Folha de S. Paulo


Em barco pelo Amazonas, professor ensina alunos a fazer e a ganhar pão

Arquivo pessoal
Raimundo Sales, professor de confeitaria e panificação no barco escola, onde dá aula
Raimundo Sales, professor de confeitaria e panificação no barco escola, onde dá aula para ribeirinhos

Há 15 anos a rotina de Raimundo Sales, 50, é atracar e desatracar nos extensos rios do Norte do Brasil.

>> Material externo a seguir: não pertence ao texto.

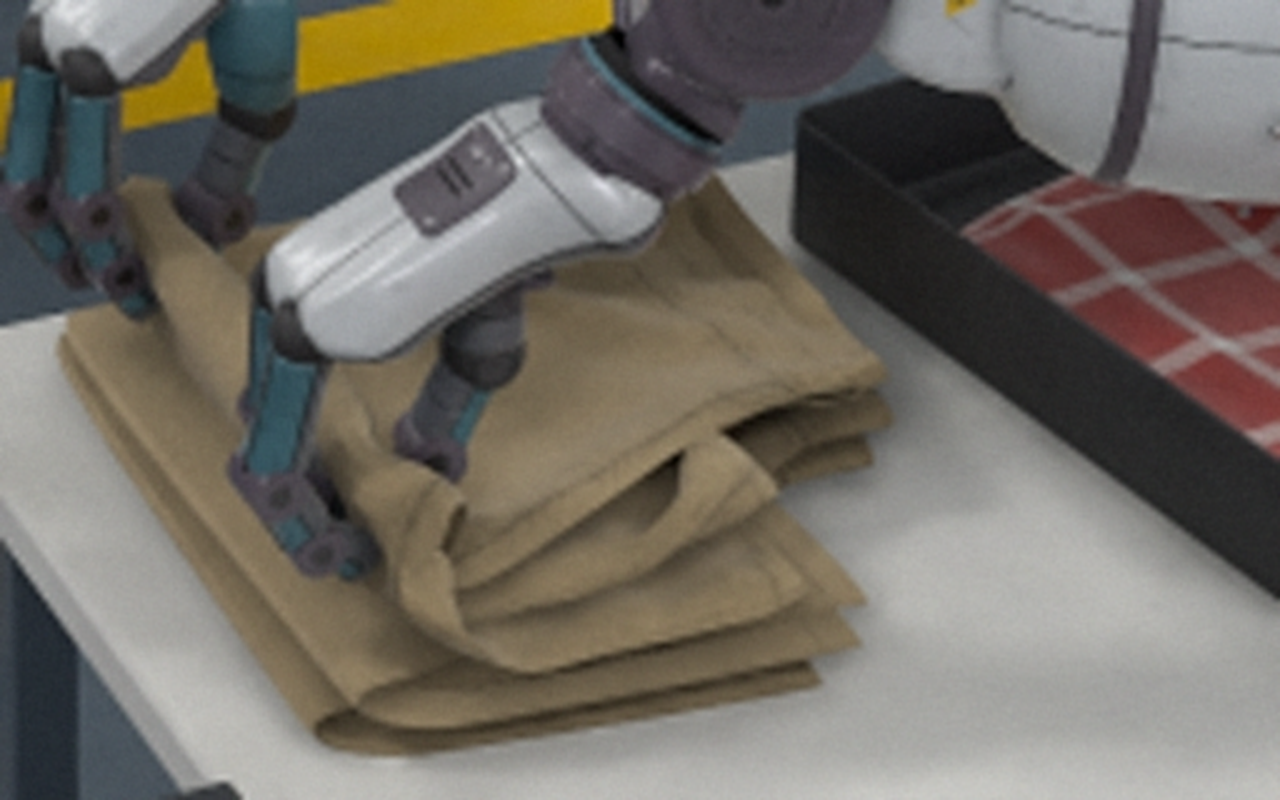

Tudo para realizar um sonho antigo: ser professor.

Natural de Jatobá (422 km de São Luís), no Maranhão, Sales se mudou para Manaus (AM) aos 16 anos para poder estudar.

Cinco anos depois começaria a ministrar as sonhadas aulas. Mas não em uma sala convencional. Ele ensina no barco escola Saraúma, do Serviço Nacional de Aprendizagem (Senai), que há 36 anos oferece cursos profissionalizantes em comunidades ribeirinhas.

Professor mais antigo da embarcação, Salles já formou mais de 800 alunos, entre alunos de países vizinhos, ribeirinhos e indígenas, em sua maior especialidade: panificação e confeitaria. "É uma missão. Gosto de fazer o que faço com dedicação e esforço. Transmiti o conhecimento, ver as pessoas reproduzindo e gerando renda é muito gratificante", diz.

Leia a seguir o depoimento que ele deu à Folha diretamente de Mazagão, no Amapá, onde está atracado atualmente.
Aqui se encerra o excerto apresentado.